This particular agreement was reached without the input of the General Assembly, but legislators can hardly claim the high ground, considering that less than 10 years ago they set up their own unconstitutional scheme to fund highways in a manner that would have bypassed their accountability to voters. The state’s Supreme Court ruled at the time that lawmakers could not delegate their taxing authority to unelected regional bodies, and the transportation-funding debate returned to the recalcitrant houses of the General Assembly.

Since that last Supreme Court decision, the fate of Virginia’s highways has languished until this year, when an accord was reached that will result in a complicated set of new taxes and fees designed to raise about $5 billion in statewide and regional transportation funds.

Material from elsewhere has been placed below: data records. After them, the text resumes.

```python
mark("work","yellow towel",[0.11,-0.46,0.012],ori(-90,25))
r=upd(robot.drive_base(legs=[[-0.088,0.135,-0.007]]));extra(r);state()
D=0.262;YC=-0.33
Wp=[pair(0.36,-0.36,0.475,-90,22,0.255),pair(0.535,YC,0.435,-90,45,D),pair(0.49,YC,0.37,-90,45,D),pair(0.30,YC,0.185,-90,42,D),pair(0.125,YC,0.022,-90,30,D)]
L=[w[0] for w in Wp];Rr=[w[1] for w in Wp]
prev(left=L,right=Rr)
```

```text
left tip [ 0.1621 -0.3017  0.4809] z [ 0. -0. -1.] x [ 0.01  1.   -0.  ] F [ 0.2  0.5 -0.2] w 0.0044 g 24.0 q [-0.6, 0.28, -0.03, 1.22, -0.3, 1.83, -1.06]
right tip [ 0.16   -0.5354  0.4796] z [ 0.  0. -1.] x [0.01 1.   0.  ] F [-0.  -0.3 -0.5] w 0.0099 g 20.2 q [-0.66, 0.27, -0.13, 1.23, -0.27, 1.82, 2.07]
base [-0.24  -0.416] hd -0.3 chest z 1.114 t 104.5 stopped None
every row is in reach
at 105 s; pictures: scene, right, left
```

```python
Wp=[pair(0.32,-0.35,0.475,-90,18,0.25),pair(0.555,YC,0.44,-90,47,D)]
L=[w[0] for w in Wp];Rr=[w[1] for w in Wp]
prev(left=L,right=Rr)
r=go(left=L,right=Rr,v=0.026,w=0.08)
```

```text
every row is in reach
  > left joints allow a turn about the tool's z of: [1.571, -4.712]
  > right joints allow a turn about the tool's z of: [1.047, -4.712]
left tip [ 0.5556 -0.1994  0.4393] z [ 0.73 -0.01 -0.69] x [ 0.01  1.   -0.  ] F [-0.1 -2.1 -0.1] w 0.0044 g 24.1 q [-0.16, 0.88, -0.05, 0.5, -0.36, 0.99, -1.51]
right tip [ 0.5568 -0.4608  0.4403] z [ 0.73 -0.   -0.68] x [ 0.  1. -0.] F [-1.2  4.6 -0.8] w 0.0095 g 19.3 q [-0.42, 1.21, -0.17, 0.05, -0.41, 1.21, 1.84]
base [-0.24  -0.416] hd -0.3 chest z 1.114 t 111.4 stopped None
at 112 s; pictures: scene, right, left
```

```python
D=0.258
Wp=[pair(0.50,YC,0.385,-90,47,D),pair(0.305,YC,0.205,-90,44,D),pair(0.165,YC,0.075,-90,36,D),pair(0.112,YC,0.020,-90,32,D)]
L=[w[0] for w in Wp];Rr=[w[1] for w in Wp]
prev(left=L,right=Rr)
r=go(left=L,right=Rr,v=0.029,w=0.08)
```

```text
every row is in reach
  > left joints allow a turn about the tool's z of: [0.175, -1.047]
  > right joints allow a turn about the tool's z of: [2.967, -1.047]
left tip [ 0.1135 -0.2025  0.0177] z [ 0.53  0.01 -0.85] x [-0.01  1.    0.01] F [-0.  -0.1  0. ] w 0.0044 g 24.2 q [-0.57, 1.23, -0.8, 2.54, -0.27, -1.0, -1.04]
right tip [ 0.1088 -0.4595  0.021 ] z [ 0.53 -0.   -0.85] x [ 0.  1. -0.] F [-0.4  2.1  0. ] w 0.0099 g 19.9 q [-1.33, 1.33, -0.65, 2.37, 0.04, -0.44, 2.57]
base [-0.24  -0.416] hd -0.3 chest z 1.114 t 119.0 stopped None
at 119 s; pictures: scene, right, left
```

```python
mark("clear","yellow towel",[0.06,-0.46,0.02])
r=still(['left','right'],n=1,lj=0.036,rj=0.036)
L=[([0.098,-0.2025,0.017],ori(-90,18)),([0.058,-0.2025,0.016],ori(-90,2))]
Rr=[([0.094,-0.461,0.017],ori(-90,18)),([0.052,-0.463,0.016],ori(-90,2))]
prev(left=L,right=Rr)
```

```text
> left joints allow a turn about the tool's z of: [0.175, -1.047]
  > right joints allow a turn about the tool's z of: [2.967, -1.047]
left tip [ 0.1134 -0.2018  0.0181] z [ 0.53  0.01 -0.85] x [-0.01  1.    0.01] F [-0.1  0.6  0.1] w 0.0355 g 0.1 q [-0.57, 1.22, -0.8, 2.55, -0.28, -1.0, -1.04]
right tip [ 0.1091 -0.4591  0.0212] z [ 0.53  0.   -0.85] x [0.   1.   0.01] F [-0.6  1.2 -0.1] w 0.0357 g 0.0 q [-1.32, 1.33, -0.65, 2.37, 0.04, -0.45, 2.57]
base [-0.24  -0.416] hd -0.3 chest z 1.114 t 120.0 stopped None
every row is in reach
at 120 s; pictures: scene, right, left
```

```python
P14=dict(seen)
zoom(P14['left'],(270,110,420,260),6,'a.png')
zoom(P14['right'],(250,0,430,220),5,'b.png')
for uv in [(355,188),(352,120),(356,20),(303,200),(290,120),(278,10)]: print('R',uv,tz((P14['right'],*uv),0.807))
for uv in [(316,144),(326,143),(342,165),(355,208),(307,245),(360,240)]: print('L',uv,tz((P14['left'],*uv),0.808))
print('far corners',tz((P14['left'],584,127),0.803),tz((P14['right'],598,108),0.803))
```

This year’s legislation is imperfect, and there is reason to worry about some of the assumptions it makes regarding the funding sources — failure by Congress to pass an Internet taxation bill would result in a steep gas-tax increase, for instance. But by shouldering the responsibility for the tax increases themselves, legislators gave Virginia voters the chance to decide whether or not they approve of those actions and to register their appreciation or disapproval at the polls.

Such accountability is the reason the commonwealth’s constitution requires the General Assembly to take responsibility for taxes and fees. Any action that removes accountability from the equation — whether the action is taken by the governor or by legislators — must be vehemently opposed.

The only right way to fix Virginia’s transportation mess is in the full light of day and with the full participation of Virginia’s elected officials, acting in the full knowledge that they will be judged for their decisions, one way or the other.